Clippings: Car selection considered carefuly

A couple of weeks ago I traded in my 2003 Honda Pilot for a 2012 Honda CRV. The Pilot had served me well but it had 210,000 miles on it, rusted fenders, a broken air conditioner, a busted rear windshield wiper, one door that could only be locked or unlocked manually, and some electronic safety system harness doohickey under the driver’s seat that went haywire and prevented the car from passing inspection. So about six months ago I decided it was time and I got all excited about looking for a new car.
You might ask why it took six months to find one. I keep asking myself the same thing. I think for me there are just too many things to obsess about when buying a new car. The cost alone can get your head spinning. And then you have to think about styling. And what about the exterior/interior color combinations? Leather or cloth? Sun roof, moon roof, no roof? Front-wheel drive, all-wheel drive or four-wheel drive? What about storage capacity? Can it hold just a week’s worth of groceries or can I cram it full of paddles, life jackets, a dog crate, soccer balls, dirty socks, rain gear, a box full of old CDs and a week’s worth of groceries?
I kept thinking and looking but I just couldn’t pull the trigger. Maybe I was a little too obsessed with cars to make a decision?

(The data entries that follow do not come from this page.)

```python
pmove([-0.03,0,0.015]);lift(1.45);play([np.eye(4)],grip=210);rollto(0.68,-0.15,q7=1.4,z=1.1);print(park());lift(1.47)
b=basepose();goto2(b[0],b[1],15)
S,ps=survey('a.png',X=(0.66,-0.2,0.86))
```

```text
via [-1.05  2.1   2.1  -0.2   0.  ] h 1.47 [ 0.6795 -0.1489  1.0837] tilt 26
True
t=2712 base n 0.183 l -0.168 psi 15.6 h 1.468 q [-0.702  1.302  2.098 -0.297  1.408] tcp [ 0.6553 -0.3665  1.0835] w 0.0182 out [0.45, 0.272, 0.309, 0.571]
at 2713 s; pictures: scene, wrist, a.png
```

When I was a kid I loved cars. I collected and played with toy cars (Matchbox, Hot Wheels and Corgi), I built scale models of cars, I raced slot cars and I wore out the pages of car magazines that I shared with my brother. I blame my dad for my obsession. When I was born he drove a Triumph TR3, a beautiful, tiny, soft-topped sports car. It was hardly practical for a father of three and I can only imagine how it hurt when he sold it not long after I came along.
Soon he had two matching green Volvos in the driveway. A sedan for my mom and a wagon for him. They were no match for the Triumph, but Volvos, which may be common today, were somewhat exotic back then. A 1946 Willy’s jeep was added to our lineup soon after and then when I was about 12 or 13 my dad pushed our household’s car obsession over the brink when he paid $1,700 for a 1966 Jaguar E-Type. For my money the E-Type is the most beautiful sports car ever produced. One has been on display in New York City’s Museum of Modern Art since 1996.

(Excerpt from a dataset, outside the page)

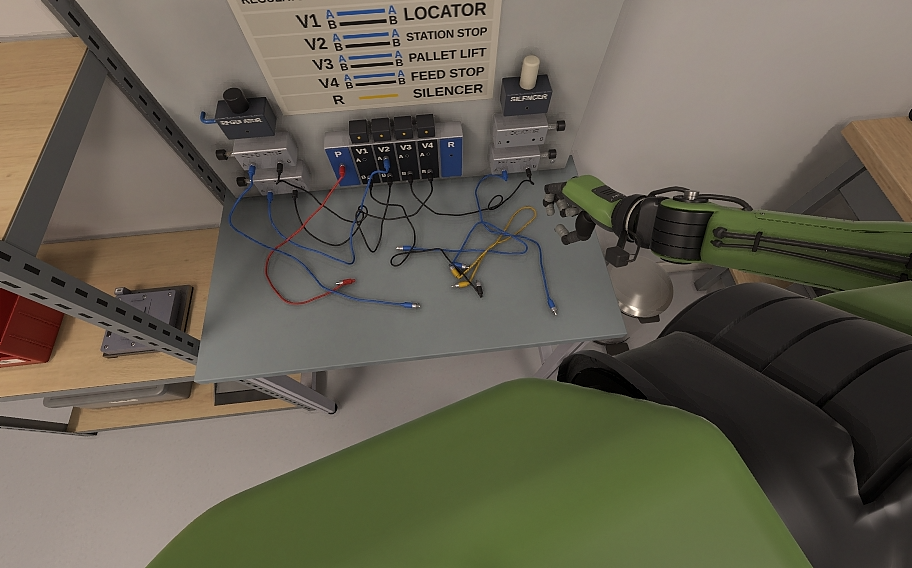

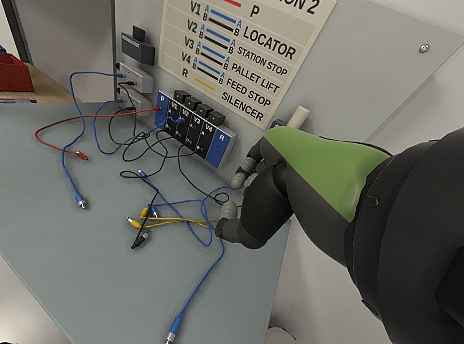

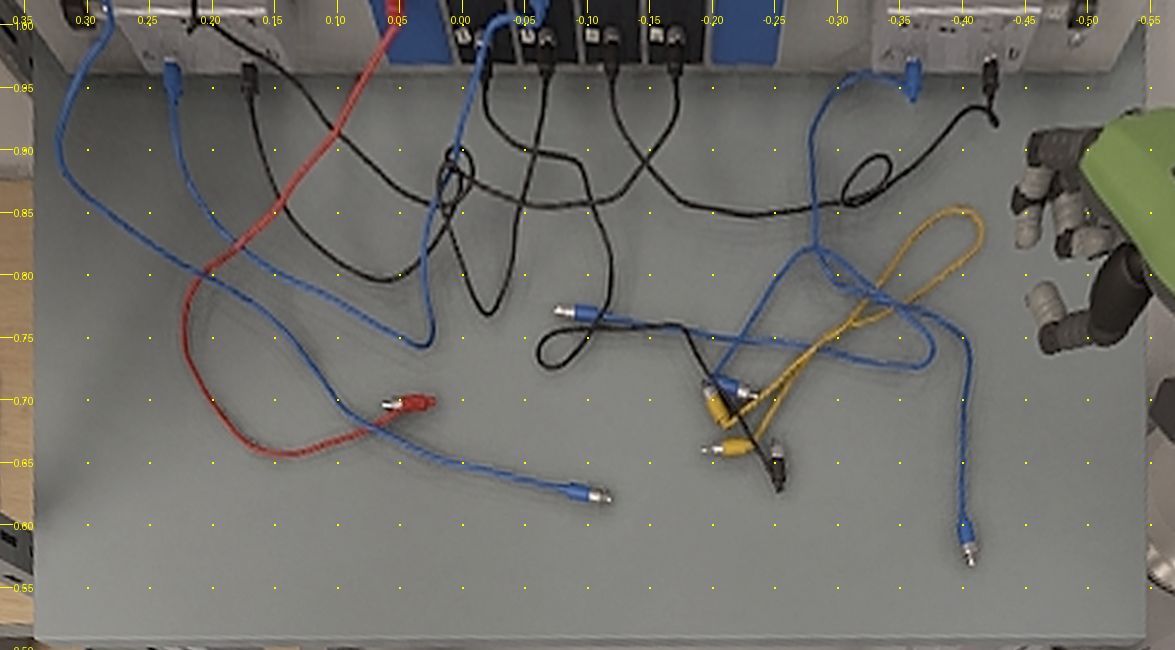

In 1976 I didn’t have to go to a museum to see one. There was one in my garage, which might as well have been a museum given how much time I spent staring at that car. Everything about it was perfect. The big wooden steering wheel, the push-button ignition, the smell of leather and gasoline, the rumble of the exhaust, the spoked wheels and the curves. Oh my, those curves.
The Jaguar was sold when I went off to college and my car obsession calmed with time. Soon I was a family man driving sedans and minivans. But my obsession never went away completely. And it seems I am in good company here in America. It was reported a few years ago that there are about 255 million registered passenger vehicles in the United States. And by my count there are about 253 million Americans of driving age. This means there are more cars in America then there are people to drive them.

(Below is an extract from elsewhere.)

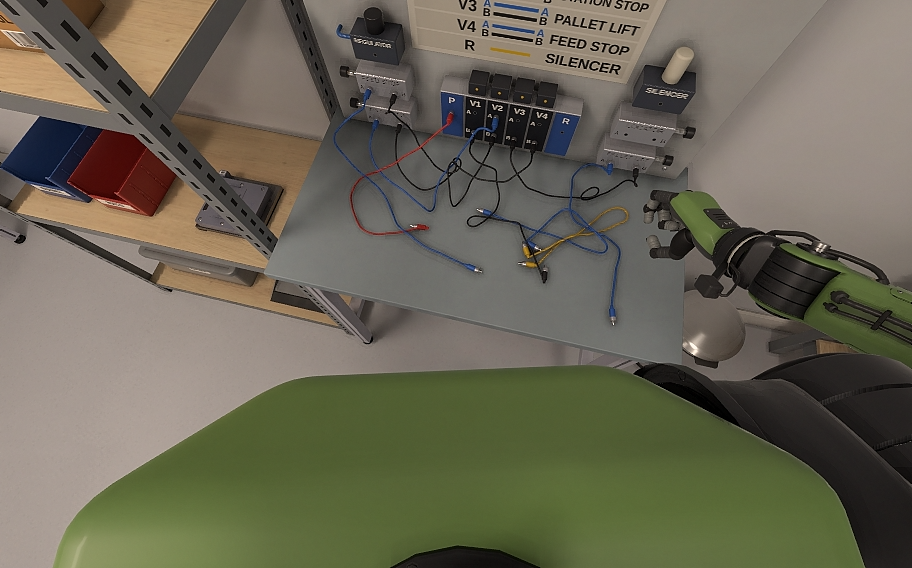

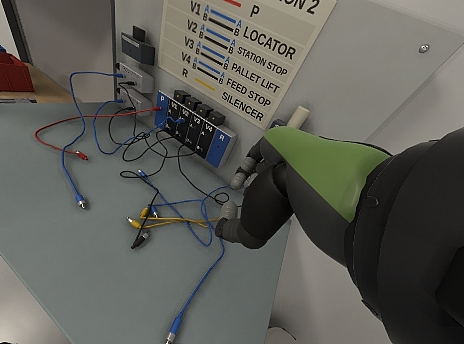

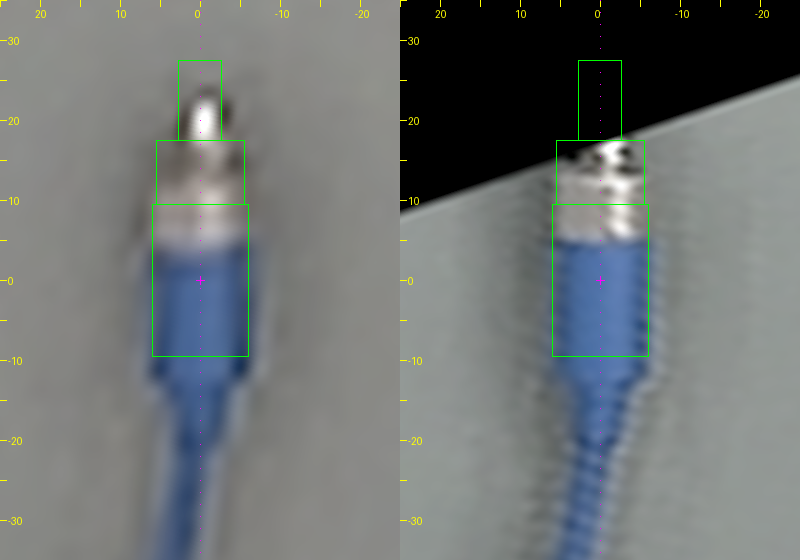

Maybe we are all a little obsessed.
Today a 1966 Jaguar goes for $80,000 or more so a mid-life crisis purchase is out of the question. I am happy (well, happy-ish) confining my classic sports car experiences to museums. A few years ago I saw Ralph Lauren’s car collection at Boston’s Museum of Fine Arts. When I laid my eyes upon his 1938 Bugatti 57SC Atlantic I almost fainted. So did I almost faint when I saw the 2012 Honda CRV that I finally purchased recently? Not even close, but it does have a working air conditioner. And at my age, that makes it museum worthy.